Always content to capitalize on their successes, Capcom quickly released a follow-up to Mega Man X with a very similar formula. X2 works in much the way its predecessor does but adds some new traversal mechanics to even further distance (heh) itself from the classic series. Air dashing is a lot of fun, although occasionally unwieldy. The arsenal of weaponry at X’s disposal is noticeably less impressive, though, and a series of annoying roaming bosses that pop up in random stages is a sore point. A less than memorable soundtrack also does it no favors. MMX2 is serviceable but nonessential.
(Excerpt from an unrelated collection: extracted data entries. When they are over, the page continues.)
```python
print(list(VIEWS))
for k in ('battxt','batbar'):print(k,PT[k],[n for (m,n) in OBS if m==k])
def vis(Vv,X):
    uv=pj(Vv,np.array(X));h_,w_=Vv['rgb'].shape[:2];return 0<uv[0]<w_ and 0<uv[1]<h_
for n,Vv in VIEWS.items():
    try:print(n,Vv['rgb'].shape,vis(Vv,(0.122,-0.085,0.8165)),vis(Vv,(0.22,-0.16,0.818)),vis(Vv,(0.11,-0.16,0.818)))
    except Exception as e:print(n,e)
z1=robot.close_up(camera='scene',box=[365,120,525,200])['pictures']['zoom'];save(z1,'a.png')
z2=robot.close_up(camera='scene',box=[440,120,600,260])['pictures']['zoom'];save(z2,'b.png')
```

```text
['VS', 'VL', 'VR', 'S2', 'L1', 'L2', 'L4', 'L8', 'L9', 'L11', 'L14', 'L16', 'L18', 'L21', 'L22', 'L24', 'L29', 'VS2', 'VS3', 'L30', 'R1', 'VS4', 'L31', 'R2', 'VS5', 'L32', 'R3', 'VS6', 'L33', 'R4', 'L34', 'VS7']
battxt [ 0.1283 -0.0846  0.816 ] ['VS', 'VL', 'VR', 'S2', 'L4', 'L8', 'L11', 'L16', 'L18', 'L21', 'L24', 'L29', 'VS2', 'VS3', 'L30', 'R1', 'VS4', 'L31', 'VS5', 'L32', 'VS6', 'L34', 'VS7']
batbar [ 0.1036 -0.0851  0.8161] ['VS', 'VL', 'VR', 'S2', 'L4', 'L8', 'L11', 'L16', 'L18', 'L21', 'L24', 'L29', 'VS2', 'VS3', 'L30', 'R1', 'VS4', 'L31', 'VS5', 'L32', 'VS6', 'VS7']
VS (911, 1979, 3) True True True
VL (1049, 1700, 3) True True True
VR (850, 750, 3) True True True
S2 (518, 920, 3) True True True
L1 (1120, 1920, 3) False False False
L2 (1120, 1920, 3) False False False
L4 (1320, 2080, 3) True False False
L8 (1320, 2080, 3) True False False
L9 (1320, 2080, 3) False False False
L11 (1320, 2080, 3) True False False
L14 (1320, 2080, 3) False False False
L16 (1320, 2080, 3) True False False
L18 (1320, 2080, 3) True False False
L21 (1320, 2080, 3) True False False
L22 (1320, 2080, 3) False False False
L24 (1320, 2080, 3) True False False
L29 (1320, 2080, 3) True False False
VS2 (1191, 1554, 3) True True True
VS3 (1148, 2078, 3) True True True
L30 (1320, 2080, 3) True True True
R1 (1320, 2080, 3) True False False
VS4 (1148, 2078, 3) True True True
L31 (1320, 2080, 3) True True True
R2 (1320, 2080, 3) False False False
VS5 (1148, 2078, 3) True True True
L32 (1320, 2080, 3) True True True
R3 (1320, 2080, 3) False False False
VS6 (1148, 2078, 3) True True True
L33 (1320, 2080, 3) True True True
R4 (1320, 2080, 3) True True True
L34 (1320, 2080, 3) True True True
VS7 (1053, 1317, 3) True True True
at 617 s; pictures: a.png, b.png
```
The classic Mega Man series stayed on the NES for six games until Mega Man X arrived on the SNES in 1993 as a paradigm shift for a traditionally campy series about a wacky robot boy vanquishing a series of themed villainous robot men. Mega Man X is sleeker, has more action, and emphasizes platforming less. Gone are languid slides and hops for fast dashes and wall jumping. It’s remarkably fluid to play and has a killer soundtrack that has lived on in the gaming music community for decades after its original release. Mega Man X just gets everything right.